Optional dependencies for extended functionality:

```bash
pip install annnet[networkx,igraph]
pip install annnet[graph-tool]
pip install annnet[corneto]
```

---

## 🚀 Quick Start

```python
import annnet as gg

# Create a new graph
G = gg.Graph(directed=True, backend="corneto")

# Add nodes and edges
G.add_node("A", type="gene")
G.add_node("B", type="protein")
G.add_edge("A", "B", sign="+", source="literature")

# Run a NetworkX algorithm (if installed)
path = G.nx.shortest_path(source="A", target="B")

# Export to JSON
G.to_json("graph.json")
```

---

## 📦 Refined Package Structure
The package is organized to separate core functionality, I/O operations, adapters for external libraries, and algorithms.
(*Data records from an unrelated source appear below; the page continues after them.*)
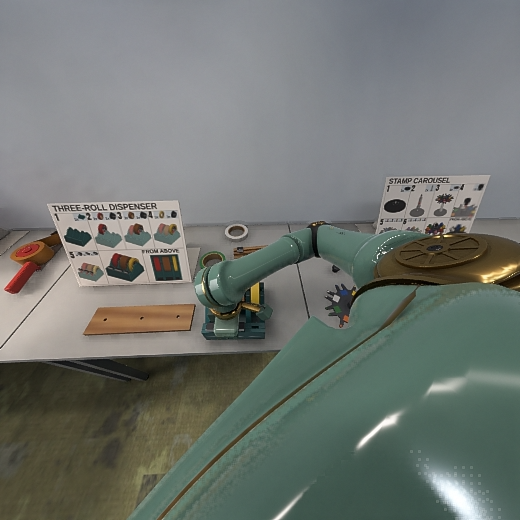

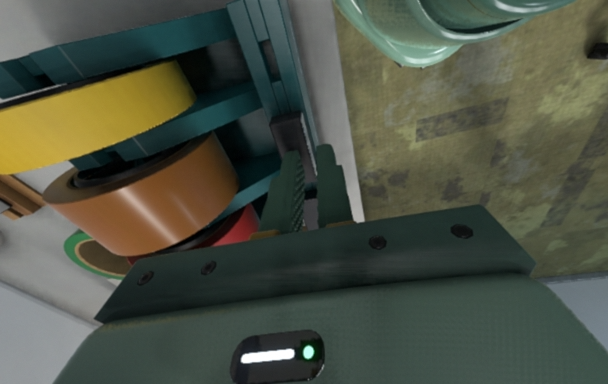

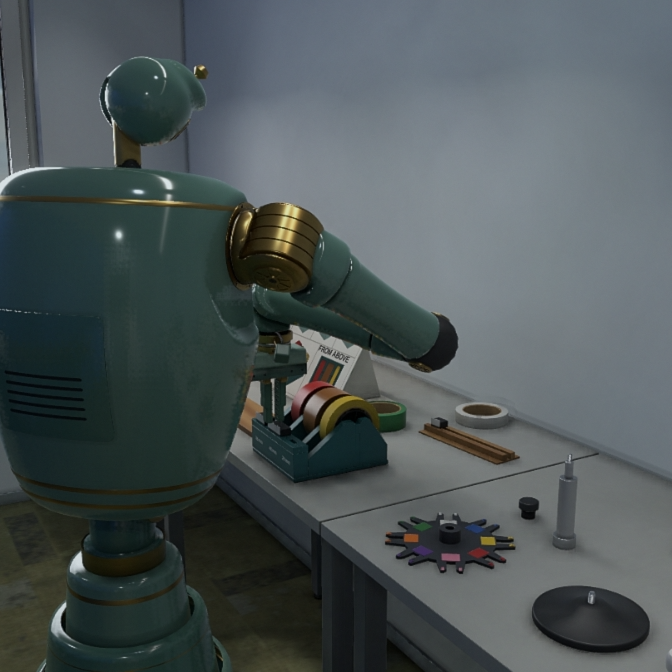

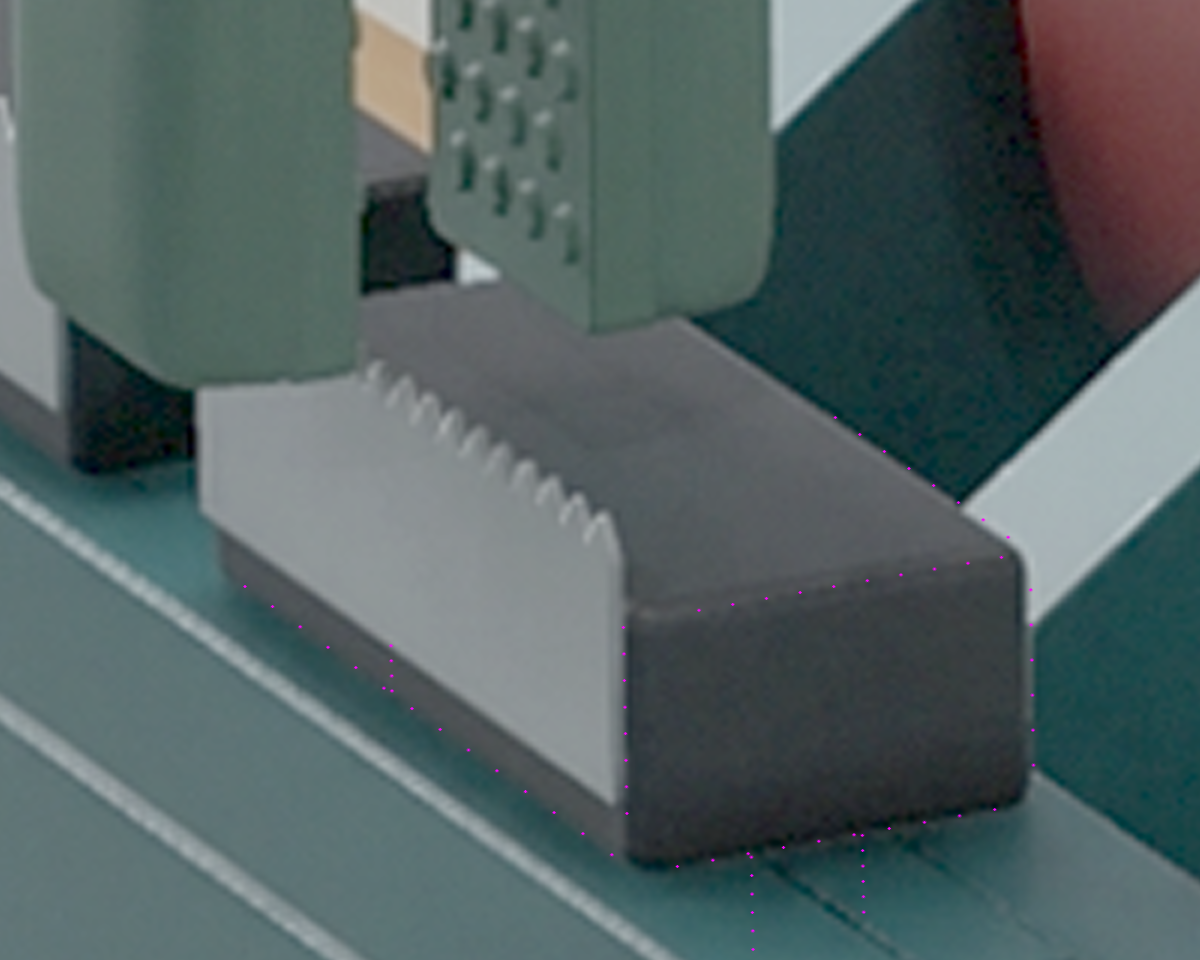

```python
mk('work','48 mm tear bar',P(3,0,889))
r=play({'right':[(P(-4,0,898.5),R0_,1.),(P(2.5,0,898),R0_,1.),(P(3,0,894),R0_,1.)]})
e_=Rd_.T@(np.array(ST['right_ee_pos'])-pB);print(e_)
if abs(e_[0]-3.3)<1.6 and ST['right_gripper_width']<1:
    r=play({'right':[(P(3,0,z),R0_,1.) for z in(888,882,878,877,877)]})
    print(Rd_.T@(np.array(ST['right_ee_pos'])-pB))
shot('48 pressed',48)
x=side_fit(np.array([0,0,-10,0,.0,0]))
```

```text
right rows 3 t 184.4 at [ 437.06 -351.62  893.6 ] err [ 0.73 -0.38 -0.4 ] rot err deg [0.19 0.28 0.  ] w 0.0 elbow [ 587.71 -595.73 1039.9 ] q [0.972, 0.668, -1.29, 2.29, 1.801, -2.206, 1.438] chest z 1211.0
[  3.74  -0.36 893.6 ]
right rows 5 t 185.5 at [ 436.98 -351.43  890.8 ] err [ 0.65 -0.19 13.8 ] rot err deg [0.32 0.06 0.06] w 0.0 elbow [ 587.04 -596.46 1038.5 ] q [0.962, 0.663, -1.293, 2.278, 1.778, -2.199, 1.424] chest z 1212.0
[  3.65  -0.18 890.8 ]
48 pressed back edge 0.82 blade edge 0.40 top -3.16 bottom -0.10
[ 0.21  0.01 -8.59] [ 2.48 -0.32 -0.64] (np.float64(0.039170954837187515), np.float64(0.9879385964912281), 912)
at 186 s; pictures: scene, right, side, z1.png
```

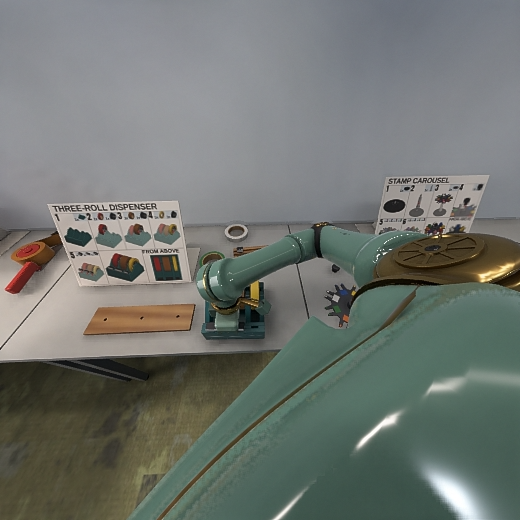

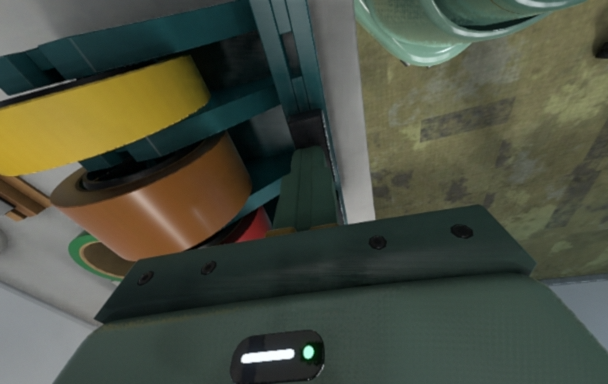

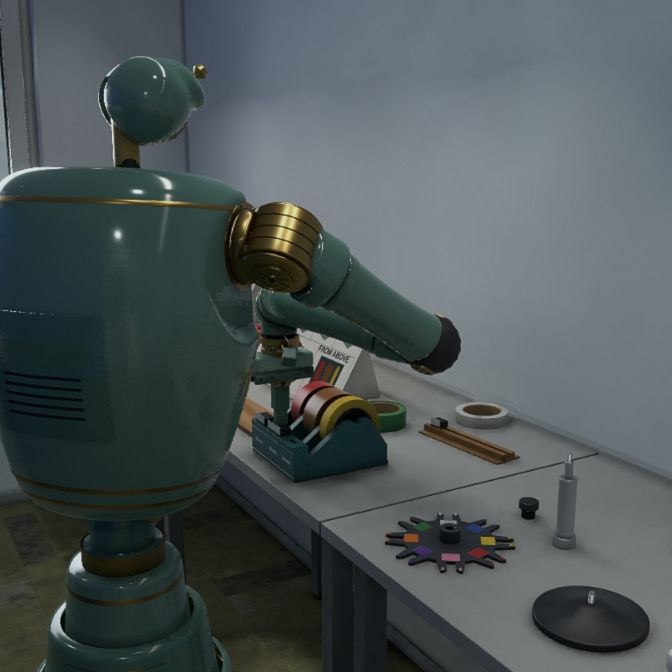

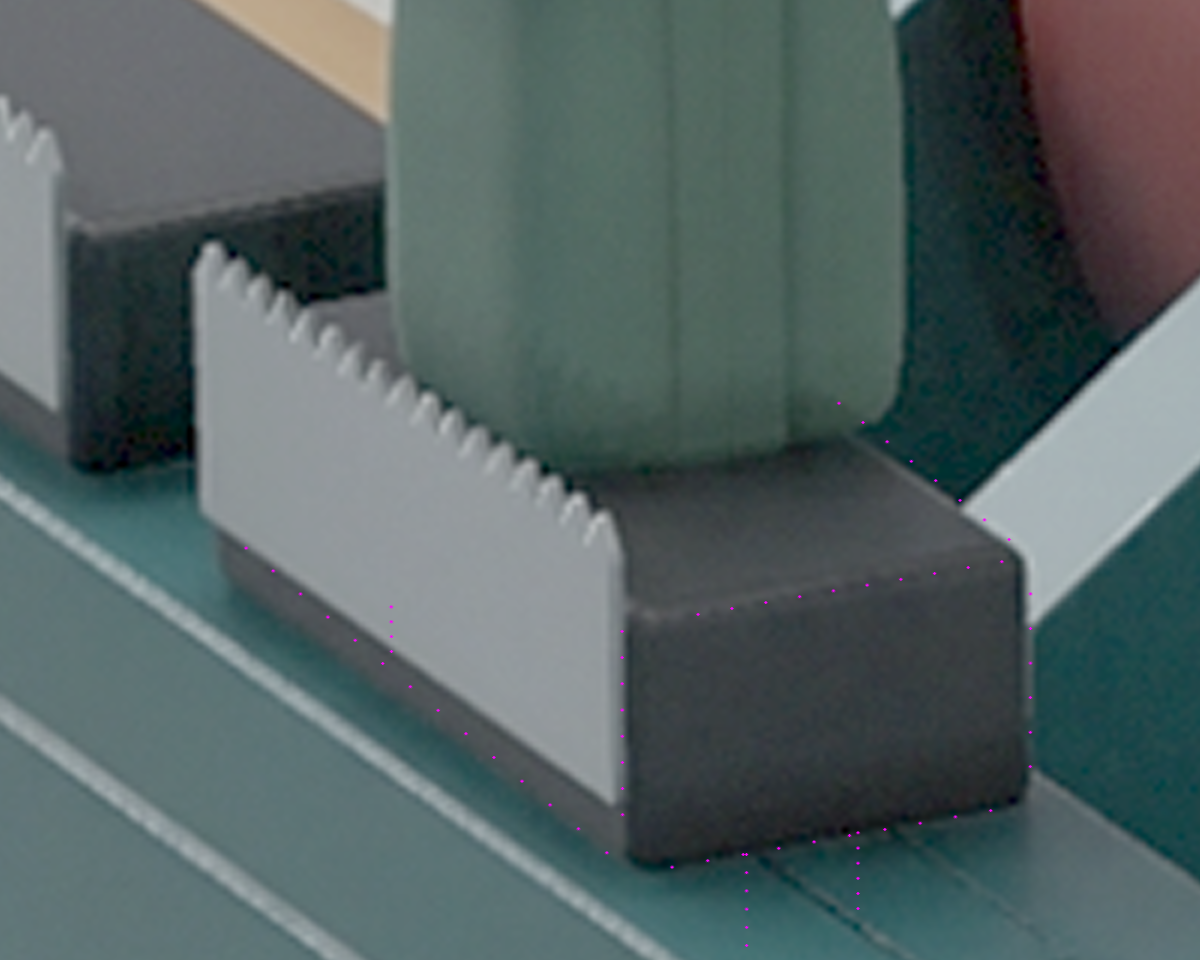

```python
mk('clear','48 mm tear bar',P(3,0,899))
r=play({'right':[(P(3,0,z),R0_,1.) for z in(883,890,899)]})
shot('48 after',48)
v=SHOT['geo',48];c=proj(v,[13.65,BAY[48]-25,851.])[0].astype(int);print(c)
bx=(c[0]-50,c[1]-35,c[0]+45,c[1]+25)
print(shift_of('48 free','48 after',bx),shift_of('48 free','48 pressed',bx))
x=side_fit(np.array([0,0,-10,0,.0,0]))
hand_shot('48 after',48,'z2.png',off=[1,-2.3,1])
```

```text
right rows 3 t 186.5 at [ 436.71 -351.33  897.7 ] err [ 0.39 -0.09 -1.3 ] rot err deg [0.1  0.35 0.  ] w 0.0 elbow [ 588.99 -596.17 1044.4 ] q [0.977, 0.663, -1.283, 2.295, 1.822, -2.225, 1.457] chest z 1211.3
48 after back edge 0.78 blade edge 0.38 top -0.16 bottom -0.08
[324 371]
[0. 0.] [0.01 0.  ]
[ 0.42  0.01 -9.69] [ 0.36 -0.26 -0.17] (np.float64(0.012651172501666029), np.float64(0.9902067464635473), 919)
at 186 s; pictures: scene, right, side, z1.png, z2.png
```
This modular design allows for easy extension and maintenance.

```
annnet/
│
├── __init__.py                # Public API surface, version, re-exports
├── _version.py                # Single source of truth for __version__
│
├── core/                      # Core, always-installed logic
│   ├── __init__.py
│   ├── _base.py               # BaseGraph class and common interfaces 
│   ├── _graph.py              # Graph class and internal state manager
│   ├── structure.py           # Core data structures (nodes, edges, incidence)
│   ├── metadata.py            # Node/edge attribute store and access helpers
│   ├── views.py               # Subgraph views, shallow/deep copies
│   └── state.py               # Graph history, change tracking, and lazy loading
│
├── io/                        # Loaders and writers for files
│   ├── __init__.py
│   ├── csv.py                 # CSV format (edge list, node table)
│   ├── json.py                # JSON or JSONL parsing (streamable)
│   ├── registry.py            # Entry point registration for loaders/dumpers
│   └── utils.py               # Format detection, path helpers
│
├── adapters/                  # Lazy integration with external libraries
│   ├── __init__.py
│   ├── _base.py               # AbstractAdapter, adapter interface
│   ├── _proxy.py              # Tiny forwarding proxy
│   ├── manager.py             # Adapter registry and lazy bridge logic
│   ├── networkx.py            # If available: convert, cache, sync with NetworkX
│   ├── igraph.py              # If available
│   ├── graphtool.py           # If available
│   └── corneto.py             # If available
│
├── algorithms/                # Pure-python algorithms using core only
│   ├── __init__.py
│   └── traversal.py           # BFS/DFS etc.
│
└── utils/                     # Generic helpers not tied to graph structure
    ├── validation.py
    ├── typing.py
    └── config.py              # Global options, logging, toggles
```

---

## ⚙️ Internal Design
annnet intelligently adapts its internal representation for performance and compatibility:

- Chooses between edge lists, incidence matrices, and adjacency dicts automatically
- Keeps metadata (node/edge attributes) separate from core structure
- Lazy construction of external library representations (e.g., NetworkX) only when needed
- Copy-on-write design for subgraphs and structural mutations

---

## 🧭  Philosophy
annnet vis designed with these principles in mind:

- **Simple**, consistent interface for all graph types
- **Interoperability-first**: integrate, don’t replace
- **Performance-aware**, not performance-obsessed
- **Extendable** and modular, not monolithic

---

## 📜 License
annnet is licensed under the BSD-3 License. See the [LICENSE](LICENSE) file for details.